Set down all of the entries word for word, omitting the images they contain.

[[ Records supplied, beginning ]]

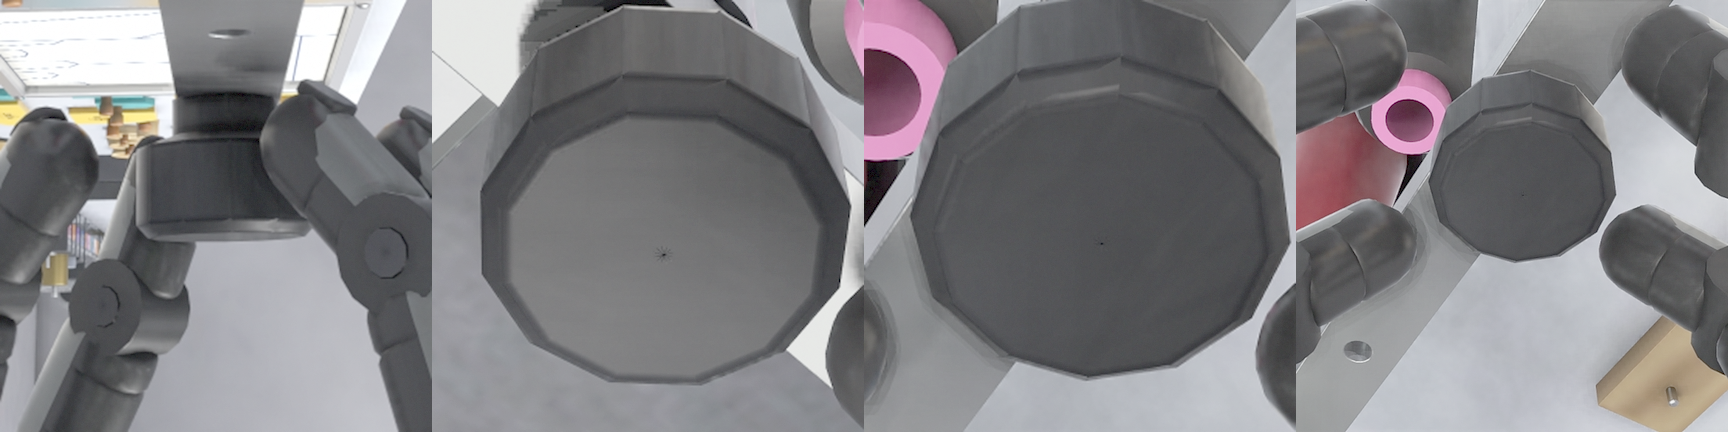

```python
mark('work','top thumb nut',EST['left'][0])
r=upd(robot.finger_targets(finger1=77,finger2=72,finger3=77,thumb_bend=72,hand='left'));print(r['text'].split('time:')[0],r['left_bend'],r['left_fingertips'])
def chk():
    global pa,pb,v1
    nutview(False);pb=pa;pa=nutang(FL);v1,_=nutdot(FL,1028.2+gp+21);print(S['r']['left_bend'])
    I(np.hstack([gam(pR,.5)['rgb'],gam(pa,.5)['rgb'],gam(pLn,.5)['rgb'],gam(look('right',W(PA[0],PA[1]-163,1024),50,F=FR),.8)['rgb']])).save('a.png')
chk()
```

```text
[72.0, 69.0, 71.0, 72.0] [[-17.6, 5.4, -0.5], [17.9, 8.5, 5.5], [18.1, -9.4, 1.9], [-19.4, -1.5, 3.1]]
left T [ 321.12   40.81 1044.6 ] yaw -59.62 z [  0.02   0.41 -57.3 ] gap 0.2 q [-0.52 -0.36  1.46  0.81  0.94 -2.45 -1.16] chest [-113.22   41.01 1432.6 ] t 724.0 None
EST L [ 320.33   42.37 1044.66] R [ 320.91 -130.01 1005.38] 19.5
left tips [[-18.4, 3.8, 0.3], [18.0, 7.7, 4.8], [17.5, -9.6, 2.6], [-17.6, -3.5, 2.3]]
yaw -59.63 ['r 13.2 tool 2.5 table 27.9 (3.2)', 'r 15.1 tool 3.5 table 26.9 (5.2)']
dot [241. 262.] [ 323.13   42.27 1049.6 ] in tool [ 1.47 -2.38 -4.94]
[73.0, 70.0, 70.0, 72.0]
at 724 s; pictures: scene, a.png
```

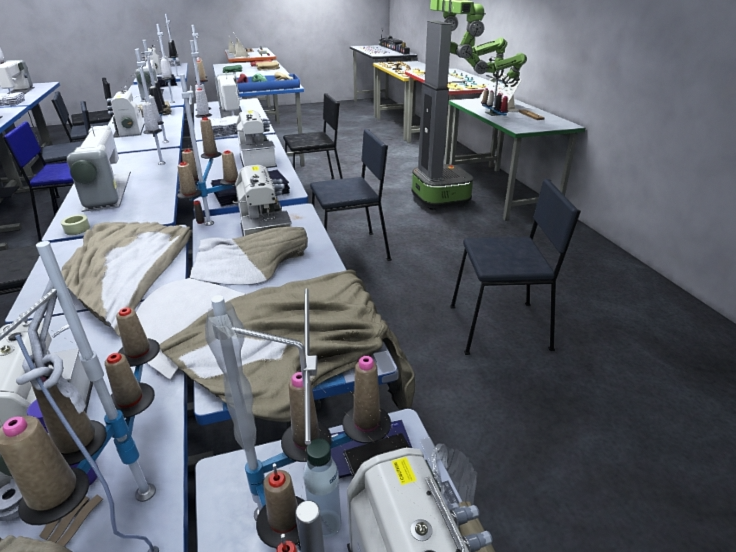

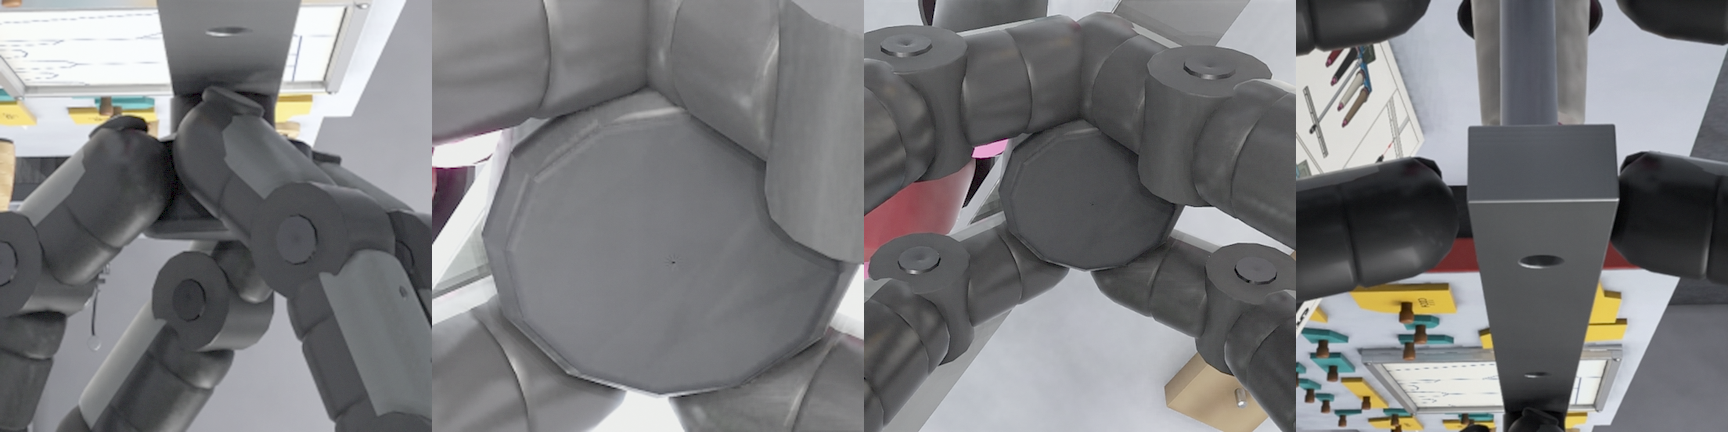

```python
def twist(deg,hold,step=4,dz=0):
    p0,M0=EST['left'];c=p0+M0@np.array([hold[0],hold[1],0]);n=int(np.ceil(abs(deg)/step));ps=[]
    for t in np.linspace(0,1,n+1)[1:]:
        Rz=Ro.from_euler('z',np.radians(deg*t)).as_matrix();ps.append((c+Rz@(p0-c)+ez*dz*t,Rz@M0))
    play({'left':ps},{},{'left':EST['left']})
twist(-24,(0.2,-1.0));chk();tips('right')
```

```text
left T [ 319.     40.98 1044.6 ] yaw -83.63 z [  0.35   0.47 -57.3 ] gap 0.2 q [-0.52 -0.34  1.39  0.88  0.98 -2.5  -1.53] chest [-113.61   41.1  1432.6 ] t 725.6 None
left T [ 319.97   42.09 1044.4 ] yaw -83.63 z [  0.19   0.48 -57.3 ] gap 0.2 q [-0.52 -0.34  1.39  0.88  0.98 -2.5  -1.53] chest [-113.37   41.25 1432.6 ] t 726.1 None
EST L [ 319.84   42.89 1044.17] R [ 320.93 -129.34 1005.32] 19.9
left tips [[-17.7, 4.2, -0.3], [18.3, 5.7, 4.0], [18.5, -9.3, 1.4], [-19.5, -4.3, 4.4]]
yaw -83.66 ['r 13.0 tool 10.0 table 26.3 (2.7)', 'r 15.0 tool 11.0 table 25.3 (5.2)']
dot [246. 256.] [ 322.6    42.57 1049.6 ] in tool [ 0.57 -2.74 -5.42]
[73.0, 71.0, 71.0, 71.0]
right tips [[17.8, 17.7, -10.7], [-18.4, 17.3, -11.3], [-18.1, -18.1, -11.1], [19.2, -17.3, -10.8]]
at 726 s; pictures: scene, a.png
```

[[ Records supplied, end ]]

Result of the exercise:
```python
mark('work','top thumb nut',EST['left'][0])
r=upd(robot.finger_targets(finger1=77,finger2=72,finger3=77,thumb_bend=72,hand='left'));print(r['text'].split('time:')[0],r['left_bend'],r['left_fingertips'])
def chk():
    global pa,pb,v1
    nutview(False);pb=pa;pa=nutang(FL);v1,_=nutdot(FL,1028.2+gp+21);print(S['r']['left_bend'])
    I(np.hstack([gam(pR,.5)['rgb'],gam(pa,.5)['rgb'],gam(pLn,.5)['rgb'],gam(look('right',W(PA[0],PA[1]-163,1024),50,F=FR),.8)['rgb']])).save('a.png')
chk()
```

```text
[72.0, 69.0, 71.0, 72.0] [[-17.6, 5.4, -0.5], [17.9, 8.5, 5.5], [18.1, -9.4, 1.9], [-19.4, -1.5, 3.1]]
left T [ 321.12   40.81 1044.6 ] yaw -59.62 z [  0.02   0.41 -57.3 ] gap 0.2 q [-0.52 -0.36  1.46  0.81  0.94 -2.45 -1.16] chest [-113.22   41.01 1432.6 ] t 724.0 None
EST L [ 320.33   42.37 1044.66] R [ 320.91 -130.01 1005.38] 19.5
left tips [[-18.4, 3.8, 0.3], [18.0, 7.7, 4.8], [17.5, -9.6, 2.6], [-17.6, -3.5, 2.3]]
yaw -59.63 ['r 13.2 tool 2.5 table 27.9 (3.2)', 'r 15.1 tool 3.5 table 26.9 (5.2)']
dot [241. 262.] [ 323.13   42.27 1049.6 ] in tool [ 1.47 -2.38 -4.94]
[73.0, 70.0, 70.0, 72.0]
at 724 s; pictures: scene, a.png
```



```python
def twist(deg,hold,step=4,dz=0):
    p0,M0=EST['left'];c=p0+M0@np.array([hold[0],hold[1],0]);n=int(np.ceil(abs(deg)/step));ps=[]
    for t in np.linspace(0,1,n+1)[1:]:
        Rz=Ro.from_euler('z',np.radians(deg*t)).as_matrix();ps.append((c+Rz@(p0-c)+ez*dz*t,Rz@M0))
    play({'left':ps},{},{'left':EST['left']})
twist(-24,(0.2,-1.0));chk();tips('right')
```

```text
left T [ 319.     40.98 1044.6 ] yaw -83.63 z [  0.35   0.47 -57.3 ] gap 0.2 q [-0.52 -0.34  1.39  0.88  0.98 -2.5  -1.53] chest [-113.61   41.1  1432.6 ] t 725.6 None
left T [ 319.97   42.09 1044.4 ] yaw -83.63 z [  0.19   0.48 -57.3 ] gap 0.2 q [-0.52 -0.34  1.39  0.88  0.98 -2.5  -1.53] chest [-113.37   41.25 1432.6 ] t 726.1 None
EST L [ 319.84   42.89 1044.17] R [ 320.93 -129.34 1005.32] 19.9
left tips [[-17.7, 4.2, -0.3], [18.3, 5.7, 4.0], [18.5, -9.3, 1.4], [-19.5, -4.3, 4.4]]
yaw -83.66 ['r 13.0 tool 10.0 table 26.3 (2.7)', 'r 15.0 tool 11.0 table 25.3 (5.2)']
dot [246. 256.] [ 322.6    42.57 1049.6 ] in tool [ 0.57 -2.74 -5.42]
[73.0, 71.0, 71.0, 71.0]
right tips [[17.8, 17.7, -10.7], [-18.4, 17.3, -11.3], [-18.1, -18.1, -11.1], [19.2, -17.3, -10.8]]
at 726 s; pictures: scene, a.png
```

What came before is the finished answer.